Issue COULD be due to electrolysis.Diesels seem to do this alot.Errosion due to low volume electrical current produced by diesel engines.I have seen MANY,MANY engines deteriorated by this!It will eat up metal,but WITHOUT rusting.

E mail me back with the valve cover off.


Mike
 
i never had luck with any of those miracle products. some people say to throw in a bottle of pepper and it works but i have never tryed that.when its a leak its a leak and it has to come apart to fix it.
 
do you have reason to believe it's a cracked head vs a bad head gasket?

CNH sells ahead gaske sealant.. i know some shops that dump in a container of it on any rebuilds or head jobs they do.. kinda like tossing in a builders cube.. etc. 'just in case'

soundguy

soundguy
 
Had a 6.5 Chevy diesel in an otherwise great pickup that developed either a head crack or a bad head gasket...my son was driving it so I didn't notice anything until the "low coolant" light came on...

Long story shorter- the parts store as well as another buddy who was in the trade said a certian type of sealer would fix it....nope...didnt work. Teardown time..... BTW- anyone in 300 or so miles of North Central Nebraska have a good-running 6.5 they'd want to get rid of????
 
Just a bit of clarificaiton. Barsleak has a polymer in it that are actually small particles, VERY small. they actually act in the reverse of what one would expect. when they are saturated with liquid, they shrink and are small. When exposed to air, and they "dry out" they stick together and expand. The particles in this product behave very similarly to your blood when you get a cut. They form what amounts to a polymer "scab" on the leak. As long as they stay in suspension in your coolant, they shrink and do not "clot".

Also, a little history, this product (before it became commercialized) was developed for the US Navy in WWII to fix leaks on submarine water systems.

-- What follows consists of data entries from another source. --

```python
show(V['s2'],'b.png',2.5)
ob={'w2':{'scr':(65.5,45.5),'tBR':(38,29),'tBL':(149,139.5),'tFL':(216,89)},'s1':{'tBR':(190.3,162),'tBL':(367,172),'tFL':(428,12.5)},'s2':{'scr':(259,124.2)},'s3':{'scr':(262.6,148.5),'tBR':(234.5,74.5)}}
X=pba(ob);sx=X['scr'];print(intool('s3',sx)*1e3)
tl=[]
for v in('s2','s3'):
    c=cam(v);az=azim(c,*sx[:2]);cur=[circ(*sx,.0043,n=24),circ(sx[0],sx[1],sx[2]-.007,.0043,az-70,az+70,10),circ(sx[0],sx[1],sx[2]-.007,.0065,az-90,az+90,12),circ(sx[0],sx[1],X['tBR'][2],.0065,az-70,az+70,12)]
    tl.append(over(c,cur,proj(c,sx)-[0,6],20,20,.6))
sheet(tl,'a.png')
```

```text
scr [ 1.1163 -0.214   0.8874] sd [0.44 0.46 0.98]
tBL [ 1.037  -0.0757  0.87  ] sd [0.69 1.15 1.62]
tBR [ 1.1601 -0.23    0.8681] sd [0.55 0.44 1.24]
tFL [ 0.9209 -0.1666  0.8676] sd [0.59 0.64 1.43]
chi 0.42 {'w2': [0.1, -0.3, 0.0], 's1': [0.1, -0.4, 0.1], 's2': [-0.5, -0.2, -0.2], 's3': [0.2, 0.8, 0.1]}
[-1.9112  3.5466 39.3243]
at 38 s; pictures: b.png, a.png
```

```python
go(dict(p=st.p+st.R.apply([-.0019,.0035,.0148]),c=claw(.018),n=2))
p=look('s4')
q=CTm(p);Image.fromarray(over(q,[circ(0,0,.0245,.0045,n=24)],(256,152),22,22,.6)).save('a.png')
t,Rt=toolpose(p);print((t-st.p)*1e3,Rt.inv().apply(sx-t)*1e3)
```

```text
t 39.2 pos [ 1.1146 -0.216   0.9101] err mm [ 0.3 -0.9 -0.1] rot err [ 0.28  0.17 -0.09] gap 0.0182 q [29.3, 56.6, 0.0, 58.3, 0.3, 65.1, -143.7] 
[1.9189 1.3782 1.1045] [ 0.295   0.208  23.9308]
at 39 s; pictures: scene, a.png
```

It works and worked well. coming out of WWII, the product was commercialized. It is FAR from "snake oil", but it won't fix a 1/2" wide crack in your block either. Also won't fix a blown head gasket. But it sure does fix a cracked heater core in your vehicle, or bolts not sealing in the block that open into the water jacket.

Barsleak is NOT designed to fix combustion chamber leaks. It is NOT designed to fix large holes. It will seal small cracks, poor thread sealing, and other similar issues. Using this to fix major compromises in the cooling system will just not work, nor was it what the product was designed for.
 
Check the right front corner where the head meets the block. That is one of the problem areas for the head gasket.
 
Hey Ron, I think there is one sitting in Valentine. Heartland repair, behind Wards and JMS. It might be gone, but I know Bob had one there.
 
(quoted from post at 18:31:21 11/22/11) I am not gonna "BS" you.It is time to take it apart.

Probably either a rotted head gasket(MOST likely)or a block/head bolt thread issue(maybe).Probably UNLIKELY,cracked block.(Unless you froze it up with water in it recently???)

Issue COULD be due to electrolysis.Diesels seem to do this alot.Errosion due to low volume electrical current produced by diesel engines.I have seen MANY,MANY engines deteriorated by this!It will eat up metal,but WITHOUT rusting.

E mail me back with the valve cover off.


Mike

I got the valve cover off and saw no evidence of antifreeze. I was very thorough and soaked up the oil in each head nut recess with a paper towel, examined the towels, shined a light down in the recess, and saw no "green" antifreeze residue anywhere.

I will next take the head off. Are there any tricks in it's removal? I have an engine lift. Will the head pop off fairly easily if I put some tension on the lift attached to the head? Any tricks will be appreciated.

As suggested, I will look at the front right corner of the head gasket Friday.
 
Mine was a head gasket and no cracks. I never saw anything anywhere other than coolant leaking out the RF corner. Not sure if this really applies, but I thought I would toss it out there.

When the head is off HAVE IT CHECKED FOR CRACKS AND FLATTENED OUT!!! That valve grind kit costs around $200 and you are just wasting money not doing a good job. I would also do the valves if I had the head off. I didn't think my MD needed a valve job, but then after I did it I can't believe the difference.